The former Frederick County state senator announced his plans Saturday in a leter to the state party's central committee. Mooney said "it is time for me to pursue other ventures."
The anouncement comes after a grueling election year in which Maryland Republicans -- in addition to absorbing an expected shellacking in the presidential race -- lost one of their two remaining congressional seats and saw three party-supported referendum efforts go down to defeat.
Mooney is expected to remain in his unpaid, part-time post until March 1 to allow for an orderly transition. His successor will be chosen at the party's spring convention April 20. In the interim, party Vice Chairwoman Diana Waterman will serve as chair.
David Ferguson, the party's salaried executive director, said he will remain on the job after Mooney steps down.
Mooney, a staunch conservative known for his fire-breathing fund-raising letters, has been a fixture on the Maryland Republican scene since 1998. That year he came out of political obscurity to defeat veteran moderate GOP Sen. Jack Derr in the party primary. He served three terms before being narrowly beaten by Democrat Ronald N. Young in 2010.

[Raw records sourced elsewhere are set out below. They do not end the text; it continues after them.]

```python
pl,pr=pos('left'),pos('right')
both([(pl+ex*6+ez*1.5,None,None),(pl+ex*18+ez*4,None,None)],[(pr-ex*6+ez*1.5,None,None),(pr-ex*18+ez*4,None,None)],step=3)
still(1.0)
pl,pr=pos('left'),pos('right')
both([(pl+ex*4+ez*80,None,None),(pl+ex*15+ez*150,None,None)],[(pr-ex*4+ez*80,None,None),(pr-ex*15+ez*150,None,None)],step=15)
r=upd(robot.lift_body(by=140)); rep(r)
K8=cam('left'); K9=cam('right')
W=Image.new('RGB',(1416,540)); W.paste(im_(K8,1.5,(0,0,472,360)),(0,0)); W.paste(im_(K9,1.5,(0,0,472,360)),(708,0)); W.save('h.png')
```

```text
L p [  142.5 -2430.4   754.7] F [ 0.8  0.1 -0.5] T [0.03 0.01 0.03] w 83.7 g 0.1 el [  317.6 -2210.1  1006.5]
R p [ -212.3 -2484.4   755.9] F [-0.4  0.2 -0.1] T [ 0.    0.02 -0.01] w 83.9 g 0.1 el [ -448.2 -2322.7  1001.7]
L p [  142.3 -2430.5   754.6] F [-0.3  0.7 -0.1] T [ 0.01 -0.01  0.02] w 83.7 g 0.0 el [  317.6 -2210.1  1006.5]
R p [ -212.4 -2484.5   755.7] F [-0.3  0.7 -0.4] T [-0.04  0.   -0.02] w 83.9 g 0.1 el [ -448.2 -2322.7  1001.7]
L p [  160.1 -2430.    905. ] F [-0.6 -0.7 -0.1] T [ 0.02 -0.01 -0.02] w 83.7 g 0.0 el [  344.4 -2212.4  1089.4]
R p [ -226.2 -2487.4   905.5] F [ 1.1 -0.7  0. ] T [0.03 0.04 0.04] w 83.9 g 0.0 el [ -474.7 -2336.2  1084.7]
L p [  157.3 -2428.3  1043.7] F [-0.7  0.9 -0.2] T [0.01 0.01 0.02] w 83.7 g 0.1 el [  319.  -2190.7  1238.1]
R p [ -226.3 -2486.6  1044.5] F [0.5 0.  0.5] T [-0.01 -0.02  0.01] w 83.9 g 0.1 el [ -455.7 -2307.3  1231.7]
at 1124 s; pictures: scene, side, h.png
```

He wasn't off the stage long, winning a four-year term as party chairman about a month later. After last year's election, in the weeks leading up to the December Republican state convention in Howard County, there were rumblings of discontent over Mooney's leadership, but nobody mounted a overt challenge to his continuance in that post.
In his letter, Mooney boasted that the party, despite its electoral reverses, improved its financial stability under his leadership. He said the state party raised $1.1 million last year -- far exceeding expectations.
A party source said that when Mooney was asked Saturday whether his resignation was a signal that he was considering a run against freshman Democratic Rep John Delaney in the Sixth District, the outgoing chairman said he was not closing any doors.
Such a race would be a long shot, however, because Delaney ousted longtime incumbent Republican Roscoe Bartlett by about 20 points in a district redrawn to favor Democrats.